The accumulation of foreclosed houses is by no means unique to Belmont Cragin or the city of Chicago, where nearly 23,000 foreclosure filings were made last year, according to the Woodstock Institute, which tracks housing developments in the region. In the first half of this year, foreclosure filings in the six-county region topped 39,200, a 37 percent increase over the first half of 2009, according to the institute.
Foreclosure filings jumped 95 percent in Palatine during the first six months of 2010, according to Woodstock data. Foreclosures in Rolling Meadows increased 55 percent; in Hoffman Estates, 86 percent; and Crystal Lake, 75 percent, underscoring the reality that the foreclosure crisis is having a bigger impact in the suburbs.
“You’re already seeing it in northwest Cook County, and you’ll see more of it in DuPage, Lake and a lot of places that have not had high (foreclosure) rates,” said Geoff Smith, senior vice president of the Woodstock Institute.
As foreclosure filings have mounted — there were more than 11,100 in Chicago alone during the first half of the year — Smith said the “shock value has worn off” with much of the public.
Belmont Cragin, which began stirring as a neighborhood in the 1830s after George Merrill opened a saloon at Armitage and Grand avenues, symbolizes the challenge that cities across the country face as the number of foreclosures grows. It struggles with high unemployment, stagnant or falling wages, and tight credit that discourages or stifles private investment.
Belmont Cragin, formerly an immigrant working-class neighborhood notable for small mom-and-pop storefronts on Belmont Avenue that sported signs in English and Polish, has substantially redefined itself during the last two decades. Hispanics, which comprised 30 percent of the population in 1990, now represent more than 65 percent of the 78,000 people living in the neighborhood, according to the Census Bureau. And even as property values skyrocketed in the mid-2000s, income levels stayed relatively flat, helping create a housing market that could not sustain itself when the subprime bubble burst.
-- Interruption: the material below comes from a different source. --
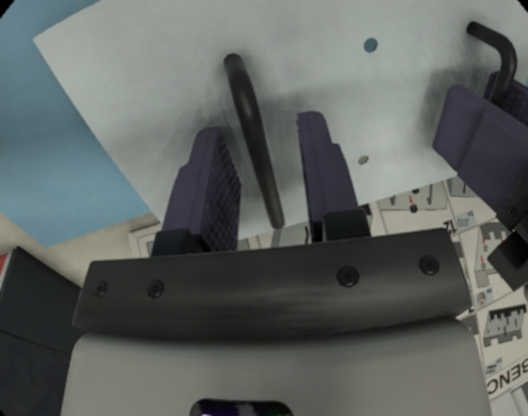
“We have not hit bottom,” said Art Neville, vice president and senior loan officer at Community Savings Bank, a local lender. “A 40 to 50percent drop in housing values is not unusual in Belmont Cragin. It’s one of the more harder-hit neighborhoods.”
Felix Ayala lost his $352,000 home earlier this year after living in it for seven years. The economic slump of late 2008 led to a dramatic cut in his work hours as a restaurant waiter. Ayala sought a modification in his loan agreement in early 2009, but the bank foreclosed on him. “It just depresses you,” said Ayala, whose work schedule is diminished and sporadic.
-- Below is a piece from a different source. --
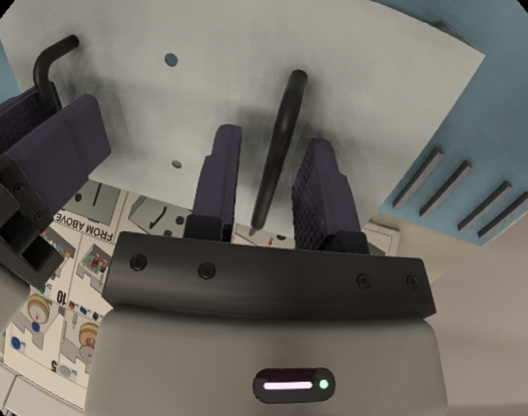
Short of any unforeseeable new government assistance, the neighborhood’s fortunes hinge on a substantial reduction in unemployment, which in Chicago is at its highest level in 25 years.
“People have lost jobs,” Neville said. “We used to give loans partly based on overtime slips. Now overtime has gone away, and you’re seeing people working 30 to 32 hours a week instead of 50 to 55.”
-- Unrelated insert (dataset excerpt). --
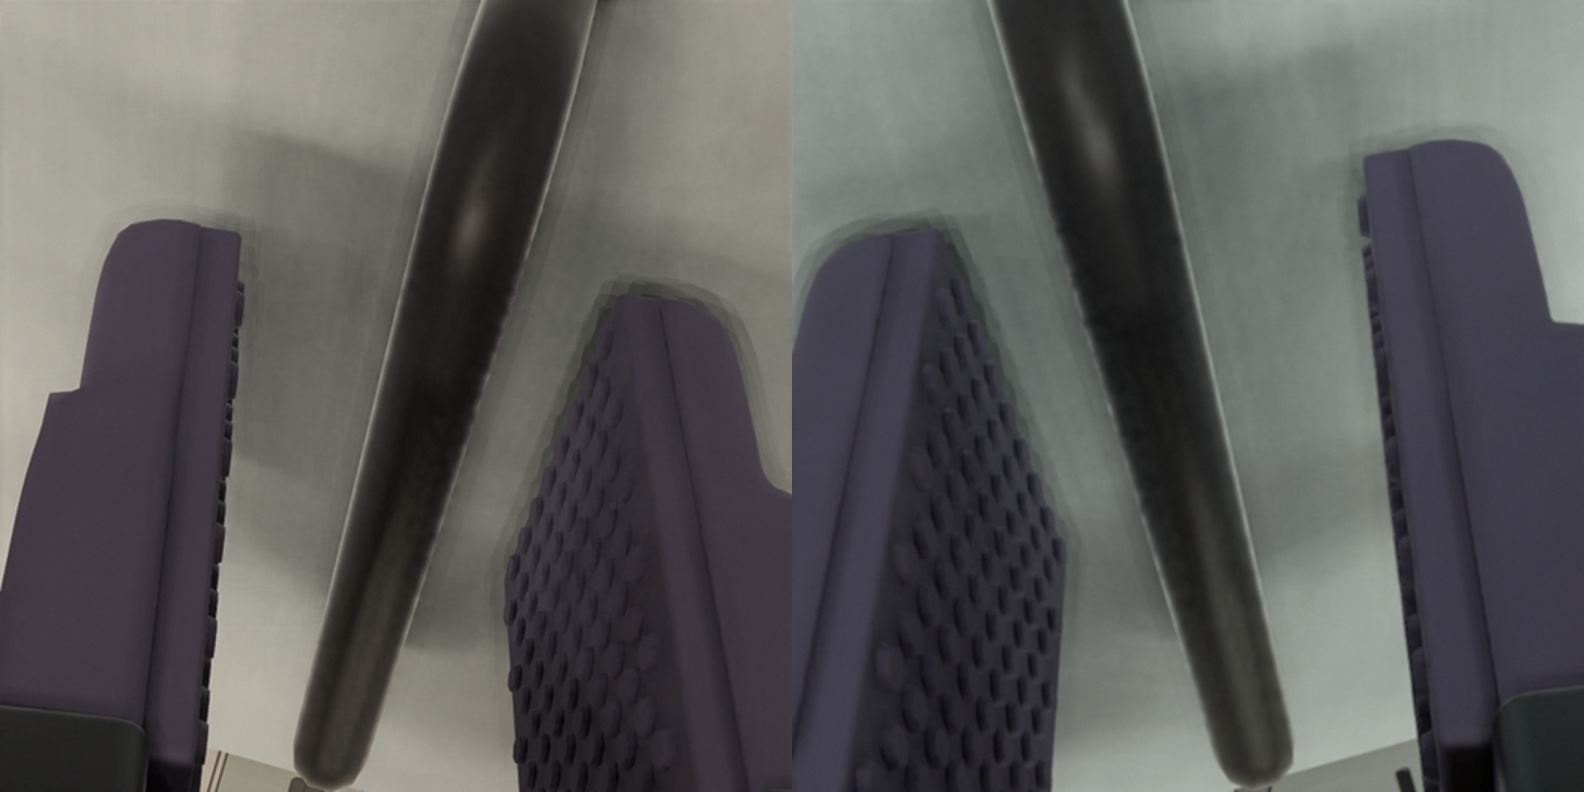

The damage to the community is substantially covered up, due largely to pride and a concern about the negative effects abandoned homes have on adjoining properties. Neighbors mow the yards of those who have moved out. Some things, though, are tougher to deal with, like the abandoned home on Mango Avenue, where neighbors say squatters moved into the basement six months ago, coming late at night and leaving early in the morning, presumably for work.
In the meantime, foreclosure filings mount, documented by official notices in Chicago’s Northwest Side Press. On any given week, foreclosures will consume a quarter to a third of the weekly’s pages.